Per non dimenticare... Filippo Raciti e i fatti di Catania

Credo che la memoria non debba mai andare perduta... una memoria che cerchi di recuperare e rileggere gli eventi, anche i più tragici e i più assurdi, alla luce di una sapienza che va' sempre faticosamente cercata e coltivata con la forza della condivisione, della relazione e del dialogo con tutti... consapevoli che dove non ci può essere una risposta definitiva che chiuda definitivamente il cerchio ci può quantomeno essere lo spazio di una riconciliazione (o conciliazione) sempre più matura e consapevole nel corso del tempo.

Ecco perchè, a quasi 10 mesi di distanza, desidero riportare nel seguito le riflessioni proposte a caldo, di getto, da "una di noi" immediatamente dopo i terribili fatti di Catania ...

...per non dimenticare ...


Così abbiamo perso tutti

03 Febbraio 2007

Il funerale di Filippo Raciti
La categoria senza peccato
scagli la prima pietra


Un morto, cento feriti ufficiali e chissà quanti sono andati a farsi medicare a casa ... et voilà ... il giochino più amato dagli italiani si rompe! Stop di tutti i campionati fino a data da destinarsi.
Decisione presa a caldo, probabilmente doverosa, ma che - fatti quattro conti di quanto può costare anche solo in termini economici – facilmente verrà presto rettificata con una lunga serie di parole e intenzioni molto severe su ciò che si dovrà andare a fare per mettere fine a follìe come queste. 

Beh ... quello che mi viene da pensare è che in una situazione come questa abbiamo veramente perso tutti quanti !!

... quei bambini hanno perso il loro papà e quella moglie il marito e non potranno mai farsene una ragione ... si trattava solo di una maledetta partita di calcio ...

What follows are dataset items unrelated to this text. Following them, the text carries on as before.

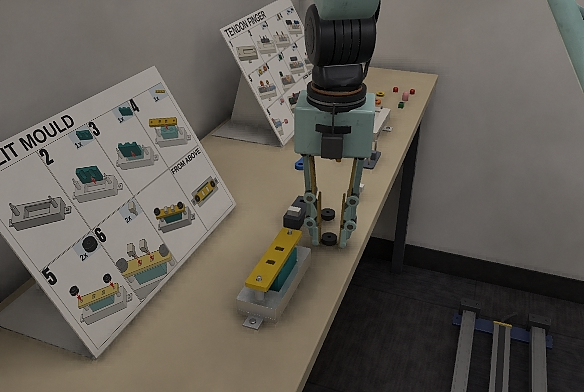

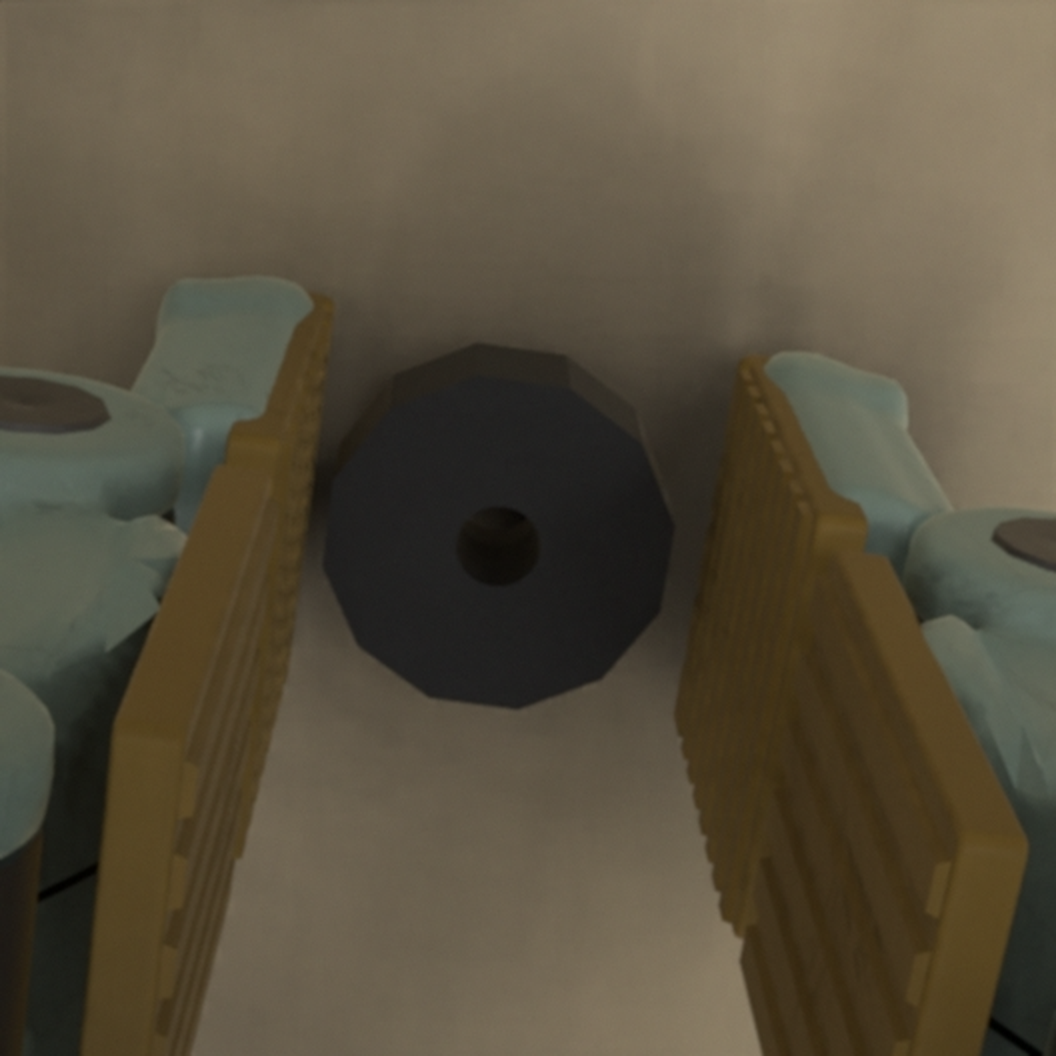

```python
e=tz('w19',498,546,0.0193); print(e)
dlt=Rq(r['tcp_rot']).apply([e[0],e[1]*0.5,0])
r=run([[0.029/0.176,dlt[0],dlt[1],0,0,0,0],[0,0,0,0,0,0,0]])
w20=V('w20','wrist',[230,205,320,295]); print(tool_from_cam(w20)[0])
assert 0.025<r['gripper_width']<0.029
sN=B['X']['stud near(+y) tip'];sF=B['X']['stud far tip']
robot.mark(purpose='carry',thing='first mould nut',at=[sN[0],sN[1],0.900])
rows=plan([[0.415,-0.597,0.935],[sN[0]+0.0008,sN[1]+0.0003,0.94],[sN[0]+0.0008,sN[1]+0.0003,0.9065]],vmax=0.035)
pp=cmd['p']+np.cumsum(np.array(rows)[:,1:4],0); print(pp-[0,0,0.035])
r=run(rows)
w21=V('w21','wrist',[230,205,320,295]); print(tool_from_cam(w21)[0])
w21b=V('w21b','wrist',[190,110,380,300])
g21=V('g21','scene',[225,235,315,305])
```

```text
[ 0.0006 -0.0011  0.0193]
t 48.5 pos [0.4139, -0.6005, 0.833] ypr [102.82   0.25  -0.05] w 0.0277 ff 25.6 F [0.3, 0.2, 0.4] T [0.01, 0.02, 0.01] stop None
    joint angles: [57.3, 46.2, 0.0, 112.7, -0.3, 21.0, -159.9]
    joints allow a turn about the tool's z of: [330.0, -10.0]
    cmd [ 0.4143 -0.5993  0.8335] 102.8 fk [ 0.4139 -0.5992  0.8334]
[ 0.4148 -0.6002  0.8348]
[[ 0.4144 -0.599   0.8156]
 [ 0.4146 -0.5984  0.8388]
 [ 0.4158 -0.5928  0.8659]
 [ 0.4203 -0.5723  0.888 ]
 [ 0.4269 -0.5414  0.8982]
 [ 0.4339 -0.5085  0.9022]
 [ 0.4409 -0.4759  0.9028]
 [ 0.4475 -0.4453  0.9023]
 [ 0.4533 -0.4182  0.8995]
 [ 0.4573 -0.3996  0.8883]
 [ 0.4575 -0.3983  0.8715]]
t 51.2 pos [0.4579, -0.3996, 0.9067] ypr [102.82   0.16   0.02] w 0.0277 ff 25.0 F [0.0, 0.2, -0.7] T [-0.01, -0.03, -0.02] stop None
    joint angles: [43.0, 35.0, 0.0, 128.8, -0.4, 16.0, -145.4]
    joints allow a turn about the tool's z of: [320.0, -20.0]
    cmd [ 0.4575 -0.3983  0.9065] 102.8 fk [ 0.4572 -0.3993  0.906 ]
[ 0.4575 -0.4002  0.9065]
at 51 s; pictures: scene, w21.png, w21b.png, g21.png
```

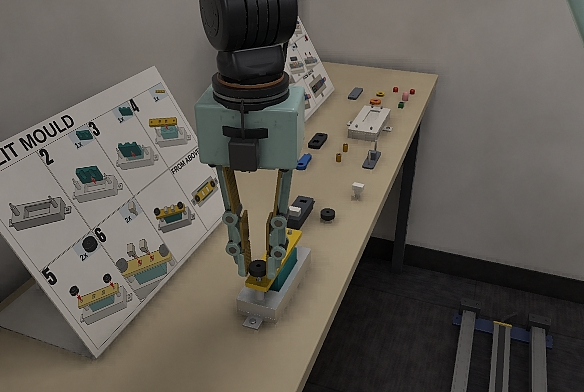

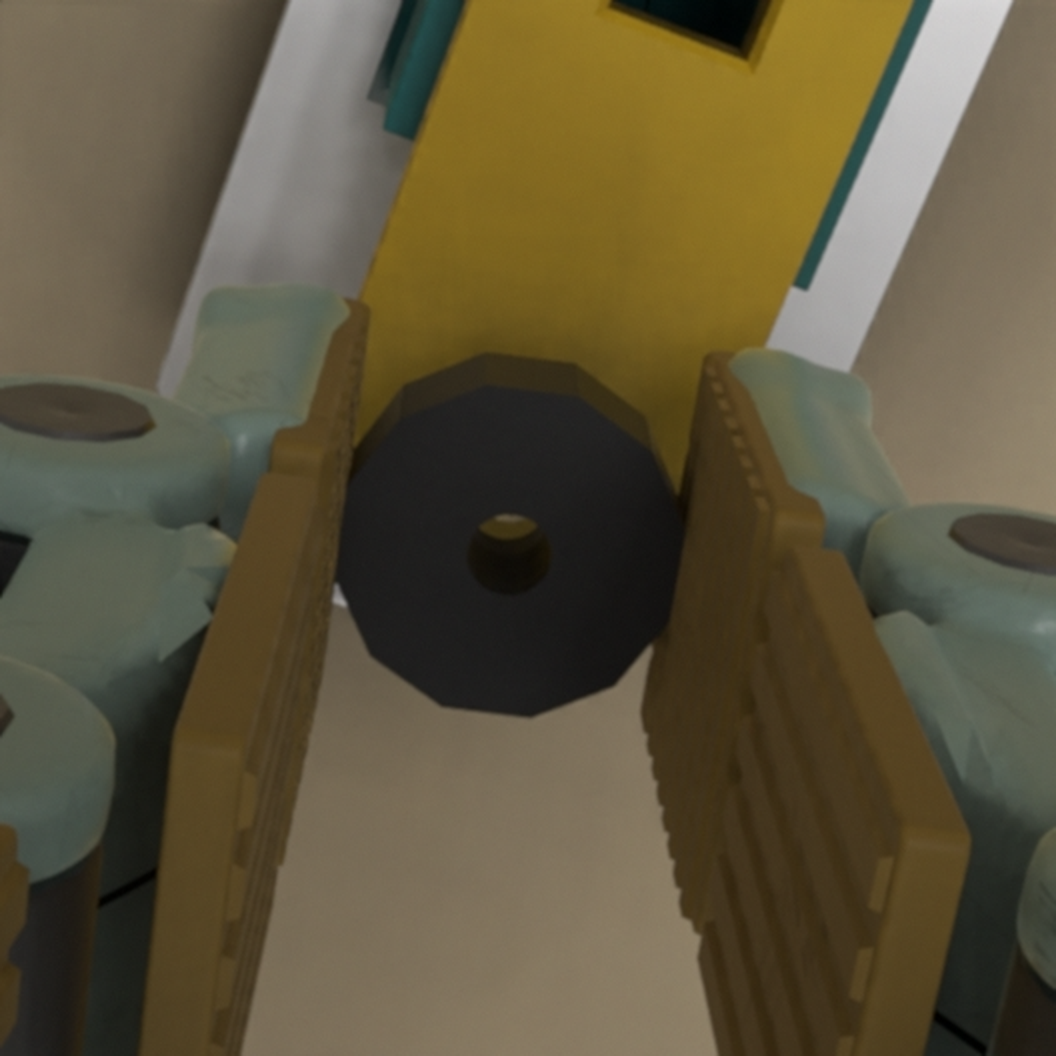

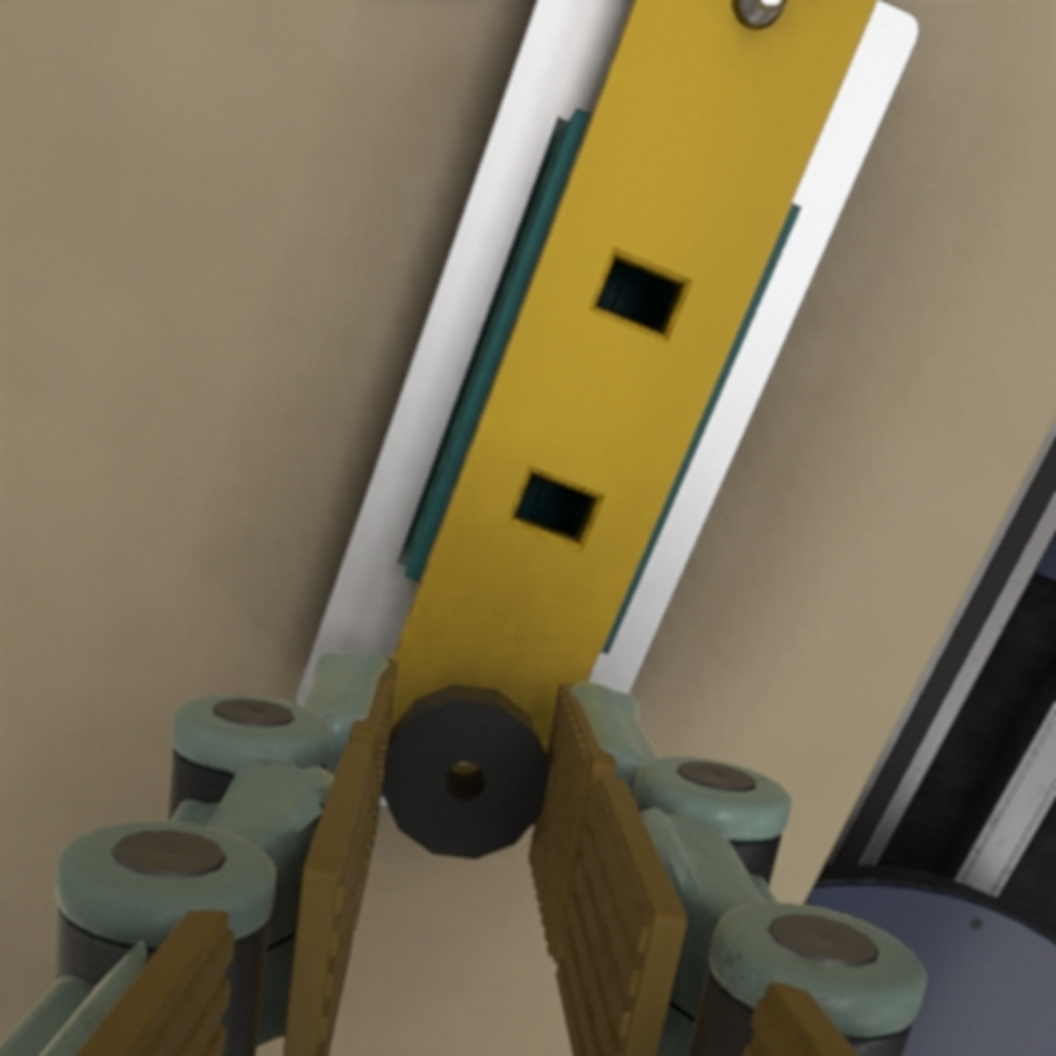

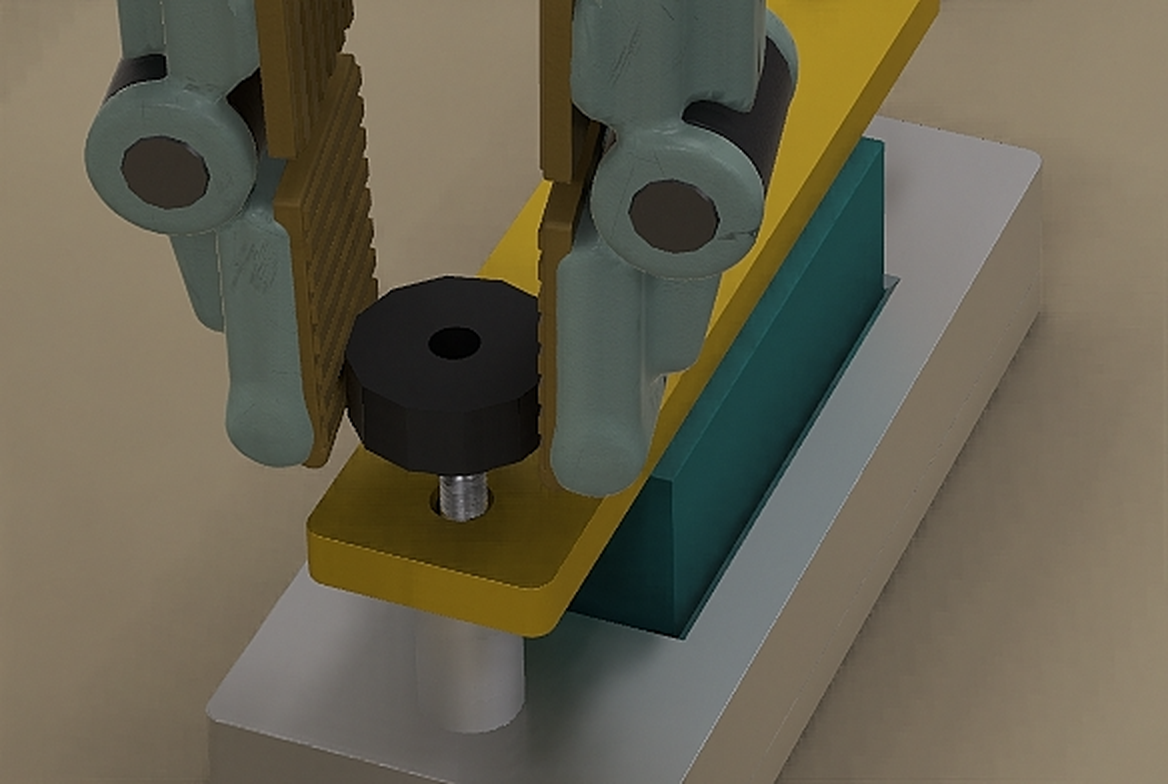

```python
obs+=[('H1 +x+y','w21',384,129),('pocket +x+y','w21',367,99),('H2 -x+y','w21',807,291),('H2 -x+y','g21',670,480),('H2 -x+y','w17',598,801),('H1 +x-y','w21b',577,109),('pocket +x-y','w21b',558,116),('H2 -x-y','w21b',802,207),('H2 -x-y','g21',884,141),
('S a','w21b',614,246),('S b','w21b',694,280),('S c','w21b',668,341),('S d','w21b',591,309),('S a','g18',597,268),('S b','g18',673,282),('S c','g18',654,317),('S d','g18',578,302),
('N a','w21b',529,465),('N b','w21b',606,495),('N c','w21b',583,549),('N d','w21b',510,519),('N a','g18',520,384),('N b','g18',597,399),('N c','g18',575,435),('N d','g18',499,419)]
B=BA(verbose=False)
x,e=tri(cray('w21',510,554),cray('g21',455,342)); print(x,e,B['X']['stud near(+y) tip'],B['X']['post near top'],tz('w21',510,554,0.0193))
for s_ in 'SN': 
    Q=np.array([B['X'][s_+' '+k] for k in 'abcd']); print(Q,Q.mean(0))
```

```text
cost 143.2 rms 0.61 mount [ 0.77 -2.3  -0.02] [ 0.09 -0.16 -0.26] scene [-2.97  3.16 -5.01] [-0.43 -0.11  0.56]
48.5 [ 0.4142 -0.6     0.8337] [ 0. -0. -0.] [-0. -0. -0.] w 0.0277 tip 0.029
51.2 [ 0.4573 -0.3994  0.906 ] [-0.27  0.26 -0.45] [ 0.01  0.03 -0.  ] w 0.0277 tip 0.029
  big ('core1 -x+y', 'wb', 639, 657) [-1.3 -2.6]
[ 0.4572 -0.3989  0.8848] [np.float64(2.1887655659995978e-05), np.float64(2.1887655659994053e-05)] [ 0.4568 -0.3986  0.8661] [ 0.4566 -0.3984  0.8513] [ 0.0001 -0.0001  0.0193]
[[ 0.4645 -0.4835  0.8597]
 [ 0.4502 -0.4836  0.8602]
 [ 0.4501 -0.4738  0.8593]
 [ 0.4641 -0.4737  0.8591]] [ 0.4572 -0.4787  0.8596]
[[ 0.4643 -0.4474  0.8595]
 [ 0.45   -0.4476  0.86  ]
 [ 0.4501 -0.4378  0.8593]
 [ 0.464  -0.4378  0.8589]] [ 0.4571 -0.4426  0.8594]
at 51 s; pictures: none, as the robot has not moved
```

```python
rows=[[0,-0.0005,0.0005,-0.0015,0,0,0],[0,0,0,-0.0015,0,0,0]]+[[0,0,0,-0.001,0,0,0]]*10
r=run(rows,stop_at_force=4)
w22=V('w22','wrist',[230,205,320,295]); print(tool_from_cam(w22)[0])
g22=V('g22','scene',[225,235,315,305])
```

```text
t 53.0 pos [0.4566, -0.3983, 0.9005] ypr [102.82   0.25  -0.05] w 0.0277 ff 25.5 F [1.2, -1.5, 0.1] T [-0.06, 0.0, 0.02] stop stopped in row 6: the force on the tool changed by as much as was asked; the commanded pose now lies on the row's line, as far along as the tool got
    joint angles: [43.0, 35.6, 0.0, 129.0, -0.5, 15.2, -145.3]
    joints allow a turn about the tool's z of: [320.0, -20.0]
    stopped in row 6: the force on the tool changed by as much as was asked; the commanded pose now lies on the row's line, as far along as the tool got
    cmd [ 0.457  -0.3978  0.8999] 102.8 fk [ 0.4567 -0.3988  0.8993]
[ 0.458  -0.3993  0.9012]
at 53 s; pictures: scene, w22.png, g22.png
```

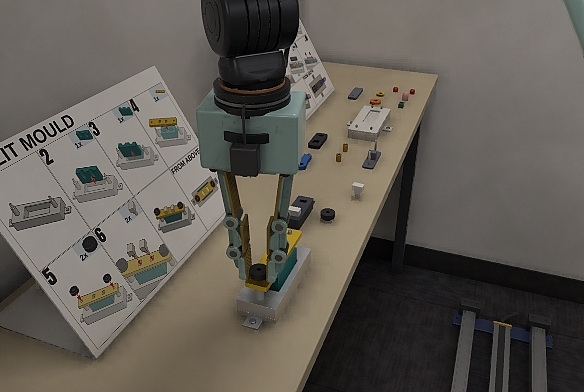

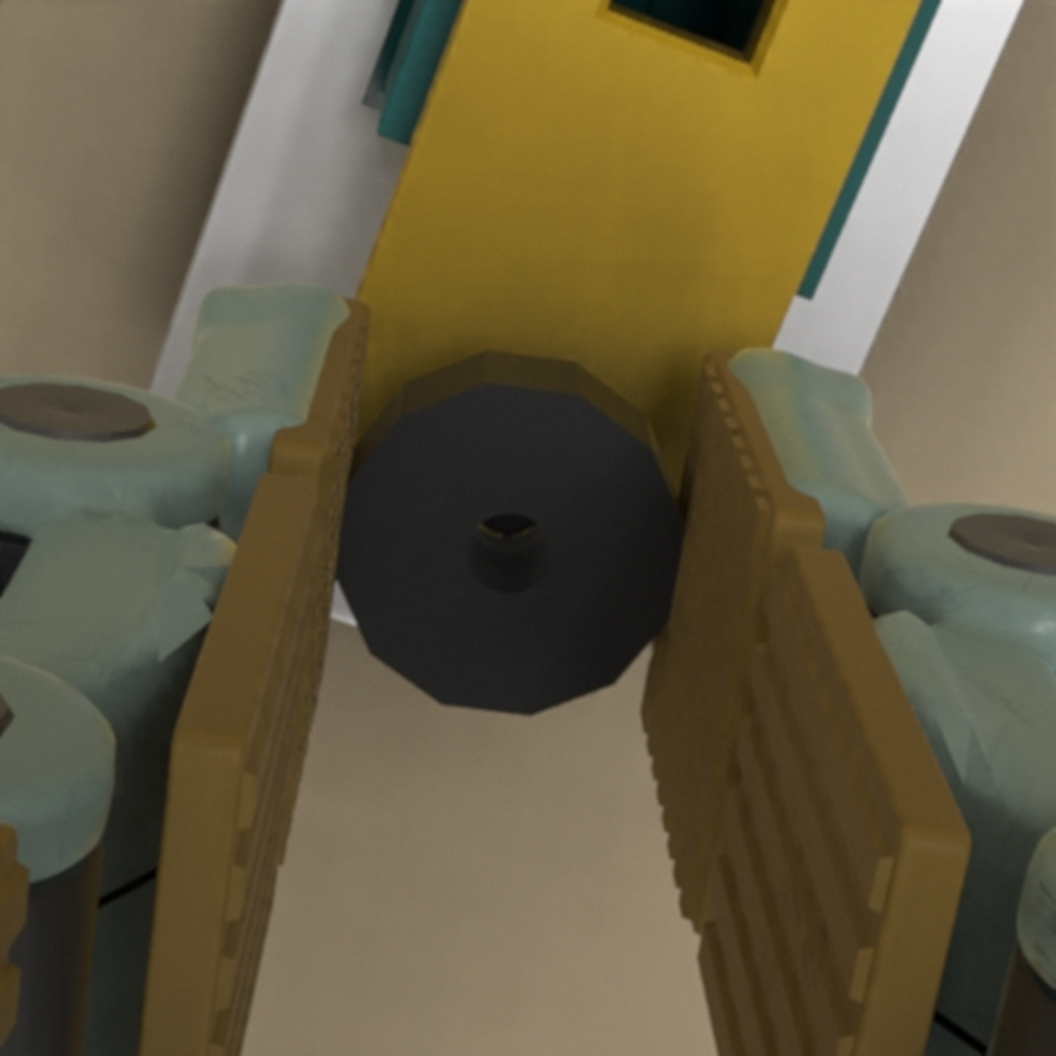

... lo stato impotente, perché non stiamo a raccontarcela, se vai allo stadio con una bomba carta non sei un tifoso, non sei un ultras, non sei un Mister Hyde qualunque che si trasforma in dottor Jekyll spinto dal branco, dal furore della massa. Sei una persona con una montagna di problemi dentro, a casa, a scuola (se ci vai!) o al lavoro (quando ce l’hai!). Problemi di norma dimenticati, disconosciuti, perché in certi quartieri non solo la stampa ma neppure la polizia ci vuole entrare, perché sa già come andrebbe a finire ... ma oggi invece è facile vestirsi per qualche giorno da perbenisti a buon mercato, nelle poltrone degli studi televisivi, e nasconderci che questa realtà esiste ma è così complessa che poi nessuno sa che pesci pigliare se non rifugiarsi nella retorica degli slogan ... e che il calcio c’entra poco, è solo la punta dell’iceberg, la scintilla ...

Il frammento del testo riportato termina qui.